A dinner to explain (and sell) Catalonia

If Miró is an ambassador of Catalonia in his own right in Japan, so is Catalan cuisine. With the aim of further expanding the fame of Catalan gastronomy in the country, and taking advantage of the president's trip, the Catalan Tourism Agency organized a gastronomic cocktail party this Monday under the name Tastry Catalonia Conceived and executed by Carme Ruscalleda and Joan Roca on the occasion of the designation of Catalonia as a World Region of Gastronomy 2025. In front of some 200 guests at the Ritz Hotel in Tokyo, tastings of calçots, tomato bread with Vic sausage, and Barce bombas were presented. Influencers Japanese have approached the two chefs while, at two work tables in the party room, Ruscalleda and Roca have just finished plating an anchovy from L'Escala with cottage cheese on a carquiñoli and an innovative salty sweet filled with duck with panels with Santas, they have finished some Santa, wines from Familia Torres, Recaredo and Freixenet.

Cargando
No hay anuncios

From the stage, the Catalan president linked Japan's passion for Miró with the country's gastronomy. "It's another example, like this dinner, of Japan's interest in Catalan culture," he emphasized.
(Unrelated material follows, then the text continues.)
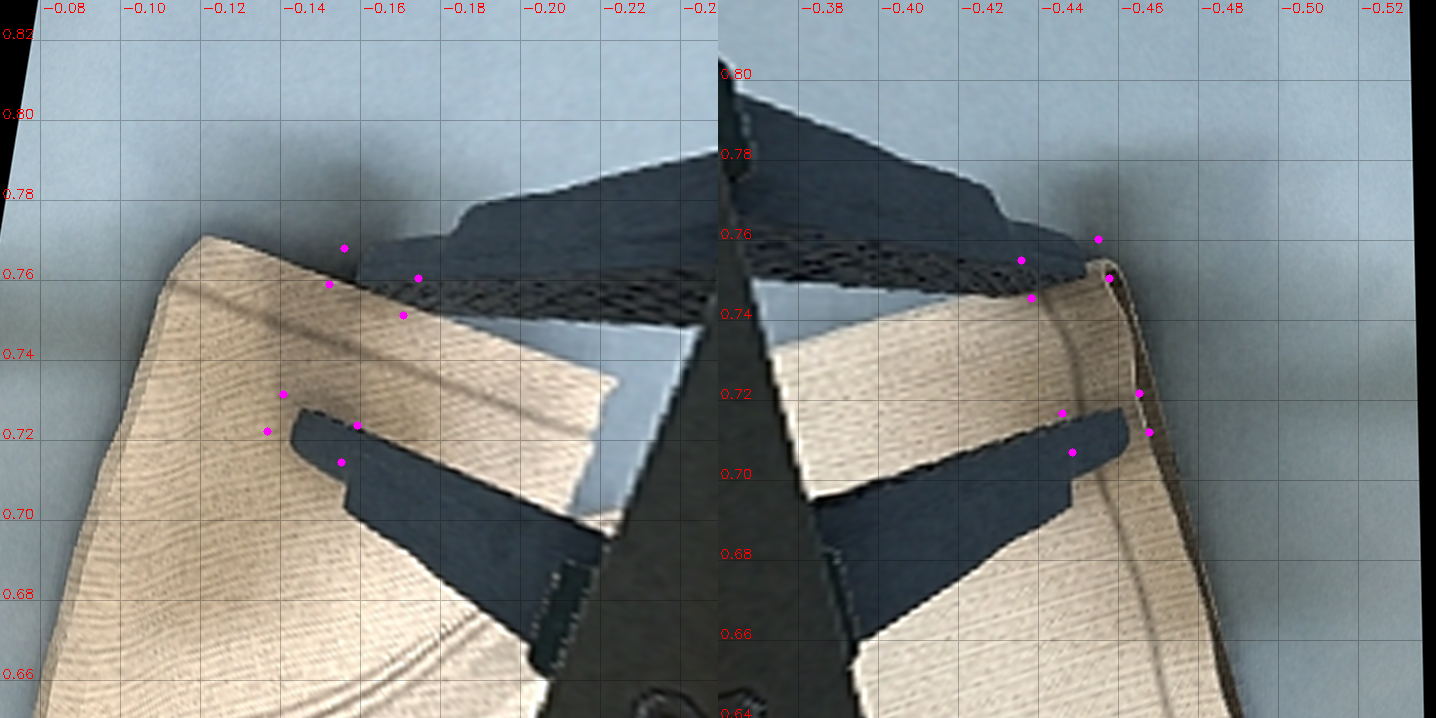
According to the Catalan Tourism Agency, culture and gastronomy are the two main reasons for Japanese tourists to visit the country. Illa also highlighted the recognition that Catalan gastronomy represents for being a World Region of Gastronomy, a distinction that "reaps the fruits" sown by El Bulli, Sant Pau, and Bodega de Can Roca, the three winners of the award for best restaurant in the world.

Cargando
No hay anuncios

Beyond the fraternal relationship that Catalonia wants to foster with Japan—two countries that share "a culture of hard work, esteem for knowledge, respect for the territory, and a willingness to cooperate," according to Illa—there are also economic reasons. Some 500,000 tourists come to Catalonia from Japan and Korea each year (before the pandemic, there were up to 700,000), and the idea is for even more. In the case of the Japanese, the average daily spending is 600 euros, well above the average spending of foreign tourists (211 euros). The trend is similar among Koreans, with a daily spending of 570 euros.